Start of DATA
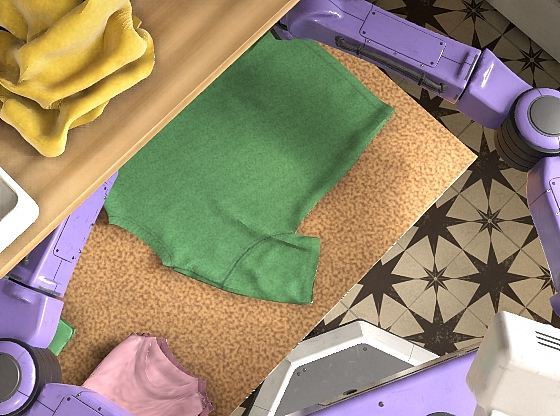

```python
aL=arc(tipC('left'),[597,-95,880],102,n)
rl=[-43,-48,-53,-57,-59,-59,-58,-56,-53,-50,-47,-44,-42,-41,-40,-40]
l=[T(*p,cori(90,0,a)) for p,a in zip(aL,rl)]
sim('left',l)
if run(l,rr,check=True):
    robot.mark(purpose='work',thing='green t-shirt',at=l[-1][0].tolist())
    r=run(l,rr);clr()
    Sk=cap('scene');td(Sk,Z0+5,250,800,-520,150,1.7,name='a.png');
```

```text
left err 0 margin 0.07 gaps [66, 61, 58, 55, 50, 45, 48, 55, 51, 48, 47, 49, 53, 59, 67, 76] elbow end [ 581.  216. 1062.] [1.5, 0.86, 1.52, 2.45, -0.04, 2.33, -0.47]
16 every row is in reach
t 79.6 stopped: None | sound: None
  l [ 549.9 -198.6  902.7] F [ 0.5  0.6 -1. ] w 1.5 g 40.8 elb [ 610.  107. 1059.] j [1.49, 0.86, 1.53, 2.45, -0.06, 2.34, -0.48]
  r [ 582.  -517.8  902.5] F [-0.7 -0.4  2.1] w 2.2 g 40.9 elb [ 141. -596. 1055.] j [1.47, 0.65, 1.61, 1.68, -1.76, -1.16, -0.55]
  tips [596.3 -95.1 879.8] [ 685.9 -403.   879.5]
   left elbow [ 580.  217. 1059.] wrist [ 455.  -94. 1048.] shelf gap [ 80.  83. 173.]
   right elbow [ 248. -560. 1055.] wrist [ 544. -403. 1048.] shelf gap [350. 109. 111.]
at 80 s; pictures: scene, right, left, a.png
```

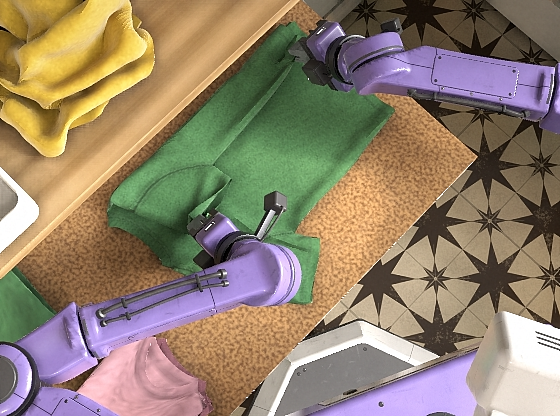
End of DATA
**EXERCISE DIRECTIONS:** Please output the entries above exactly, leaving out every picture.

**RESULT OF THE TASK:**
```python
aL=arc(tipC('left'),[597,-95,880],102,n)
rl=[-43,-48,-53,-57,-59,-59,-58,-56,-53,-50,-47,-44,-42,-41,-40,-40]
l=[T(*p,cori(90,0,a)) for p,a in zip(aL,rl)]
sim('left',l)
if run(l,rr,check=True):
    robot.mark(purpose='work',thing='green t-shirt',at=l[-1][0].tolist())
    r=run(l,rr);clr()
    Sk=cap('scene');td(Sk,Z0+5,250,800,-520,150,1.7,name='a.png');
```

```text
left err 0 margin 0.07 gaps [66, 61, 58, 55, 50, 45, 48, 55, 51, 48, 47, 49, 53, 59, 67, 76] elbow end [ 581.  216. 1062.] [1.5, 0.86, 1.52, 2.45, -0.04, 2.33, -0.47]
16 every row is in reach
t 79.6 stopped: None | sound: None
  l [ 549.9 -198.6  902.7] F [ 0.5  0.6 -1. ] w 1.5 g 40.8 elb [ 610.  107. 1059.] j [1.49, 0.86, 1.53, 2.45, -0.06, 2.34, -0.48]
  r [ 582.  -517.8  902.5] F [-0.7 -0.4  2.1] w 2.2 g 40.9 elb [ 141. -596. 1055.] j [1.47, 0.65, 1.61, 1.68, -1.76, -1.16, -0.55]
  tips [596.3 -95.1 879.8] [ 685.9 -403.   879.5]
   left elbow [ 580.  217. 1059.] wrist [ 455.  -94. 1048.] shelf gap [ 80.  83. 173.]
   right elbow [ 248. -560. 1055.] wrist [ 544. -403. 1048.] shelf gap [350. 109. 111.]
at 80 s; pictures: scene, right, left, a.png
```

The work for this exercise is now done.